We study the exploitation of a common groundwater resource, first as a static and then as a differential game, in order to take into account the strategic and dynamic interactions among the users of the resource. We suppose that firms can form coalitions or can decide not to cooperate. The non-cooperation regime is characterized by pumping that lead to depletion of the aquifer; the cooperation preserves the resource.
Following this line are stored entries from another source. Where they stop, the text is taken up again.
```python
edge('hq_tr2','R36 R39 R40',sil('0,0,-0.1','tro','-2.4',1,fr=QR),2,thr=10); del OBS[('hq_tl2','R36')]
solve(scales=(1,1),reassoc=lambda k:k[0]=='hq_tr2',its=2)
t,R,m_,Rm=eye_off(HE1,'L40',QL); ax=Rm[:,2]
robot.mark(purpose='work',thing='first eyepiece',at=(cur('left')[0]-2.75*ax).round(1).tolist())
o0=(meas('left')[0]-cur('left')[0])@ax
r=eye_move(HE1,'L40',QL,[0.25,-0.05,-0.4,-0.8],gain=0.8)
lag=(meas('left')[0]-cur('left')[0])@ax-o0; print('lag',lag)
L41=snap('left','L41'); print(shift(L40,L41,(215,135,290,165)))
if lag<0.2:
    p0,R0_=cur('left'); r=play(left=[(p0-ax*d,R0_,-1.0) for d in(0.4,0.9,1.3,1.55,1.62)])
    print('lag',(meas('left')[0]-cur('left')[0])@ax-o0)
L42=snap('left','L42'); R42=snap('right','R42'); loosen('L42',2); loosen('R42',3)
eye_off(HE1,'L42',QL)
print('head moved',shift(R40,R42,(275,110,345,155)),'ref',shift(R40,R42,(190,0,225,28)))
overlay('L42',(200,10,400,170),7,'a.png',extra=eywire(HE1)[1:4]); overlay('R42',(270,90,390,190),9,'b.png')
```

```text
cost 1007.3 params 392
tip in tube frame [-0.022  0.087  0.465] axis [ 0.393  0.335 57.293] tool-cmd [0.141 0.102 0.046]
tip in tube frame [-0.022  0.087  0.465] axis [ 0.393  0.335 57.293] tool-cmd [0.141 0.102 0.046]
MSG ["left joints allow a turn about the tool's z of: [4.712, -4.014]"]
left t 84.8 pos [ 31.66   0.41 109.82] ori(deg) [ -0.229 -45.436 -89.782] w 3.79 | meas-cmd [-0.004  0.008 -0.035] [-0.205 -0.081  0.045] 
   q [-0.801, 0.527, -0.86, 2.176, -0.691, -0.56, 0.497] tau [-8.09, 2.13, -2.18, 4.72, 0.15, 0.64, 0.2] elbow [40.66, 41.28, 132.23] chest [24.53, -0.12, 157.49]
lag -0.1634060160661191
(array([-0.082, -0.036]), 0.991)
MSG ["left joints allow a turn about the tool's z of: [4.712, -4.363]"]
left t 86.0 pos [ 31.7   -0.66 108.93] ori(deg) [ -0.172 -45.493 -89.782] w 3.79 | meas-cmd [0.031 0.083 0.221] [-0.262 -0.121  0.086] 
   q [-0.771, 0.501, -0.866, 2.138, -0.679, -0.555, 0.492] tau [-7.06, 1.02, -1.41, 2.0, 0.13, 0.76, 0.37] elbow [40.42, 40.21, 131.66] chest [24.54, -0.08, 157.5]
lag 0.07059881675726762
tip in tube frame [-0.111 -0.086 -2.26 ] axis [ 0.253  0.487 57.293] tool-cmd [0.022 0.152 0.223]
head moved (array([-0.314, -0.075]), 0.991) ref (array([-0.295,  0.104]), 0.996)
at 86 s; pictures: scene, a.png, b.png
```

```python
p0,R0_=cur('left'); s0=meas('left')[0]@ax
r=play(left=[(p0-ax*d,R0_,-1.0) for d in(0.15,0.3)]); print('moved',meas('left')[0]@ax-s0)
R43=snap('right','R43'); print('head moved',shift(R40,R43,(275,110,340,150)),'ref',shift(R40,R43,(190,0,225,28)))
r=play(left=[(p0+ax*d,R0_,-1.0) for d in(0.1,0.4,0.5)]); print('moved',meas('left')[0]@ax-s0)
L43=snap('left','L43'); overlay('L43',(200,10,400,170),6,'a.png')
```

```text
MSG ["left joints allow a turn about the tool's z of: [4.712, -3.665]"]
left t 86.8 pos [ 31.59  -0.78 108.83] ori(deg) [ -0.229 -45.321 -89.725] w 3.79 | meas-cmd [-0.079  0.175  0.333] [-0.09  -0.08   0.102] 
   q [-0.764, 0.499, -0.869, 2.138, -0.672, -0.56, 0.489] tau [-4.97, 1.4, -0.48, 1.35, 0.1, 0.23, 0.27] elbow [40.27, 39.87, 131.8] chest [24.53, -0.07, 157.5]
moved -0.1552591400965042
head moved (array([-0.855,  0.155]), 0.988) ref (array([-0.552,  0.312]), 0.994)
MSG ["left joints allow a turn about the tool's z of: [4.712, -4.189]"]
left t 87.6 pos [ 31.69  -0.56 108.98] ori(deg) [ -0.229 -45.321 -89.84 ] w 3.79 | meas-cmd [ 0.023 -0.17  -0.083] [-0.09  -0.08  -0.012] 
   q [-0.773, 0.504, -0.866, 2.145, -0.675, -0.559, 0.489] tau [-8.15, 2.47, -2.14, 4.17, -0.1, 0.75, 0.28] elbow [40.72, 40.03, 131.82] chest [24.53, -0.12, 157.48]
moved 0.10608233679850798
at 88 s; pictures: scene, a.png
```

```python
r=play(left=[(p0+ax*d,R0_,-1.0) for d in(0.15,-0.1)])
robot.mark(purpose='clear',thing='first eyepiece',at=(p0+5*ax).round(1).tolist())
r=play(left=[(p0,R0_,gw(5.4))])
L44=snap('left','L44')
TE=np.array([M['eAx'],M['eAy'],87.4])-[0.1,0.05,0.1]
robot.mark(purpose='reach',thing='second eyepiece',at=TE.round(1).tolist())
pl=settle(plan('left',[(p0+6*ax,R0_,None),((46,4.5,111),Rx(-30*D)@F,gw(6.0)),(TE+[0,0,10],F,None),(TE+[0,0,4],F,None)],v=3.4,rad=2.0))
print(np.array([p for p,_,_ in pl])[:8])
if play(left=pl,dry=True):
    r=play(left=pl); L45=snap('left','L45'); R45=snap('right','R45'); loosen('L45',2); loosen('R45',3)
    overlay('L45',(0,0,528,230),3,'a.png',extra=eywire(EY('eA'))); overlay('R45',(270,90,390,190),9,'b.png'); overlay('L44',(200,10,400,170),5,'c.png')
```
Open-loop and feedback equilibria have been computed and compared in order to characterize the existence of cooperators and defectors in water resources management.

Appendix

Proof of Proposition 2

In order to solve the problem proposed, we use the maximum principle. Let us define the current value of the Hamiltonian \(\mathcal {H}\) in the standard way.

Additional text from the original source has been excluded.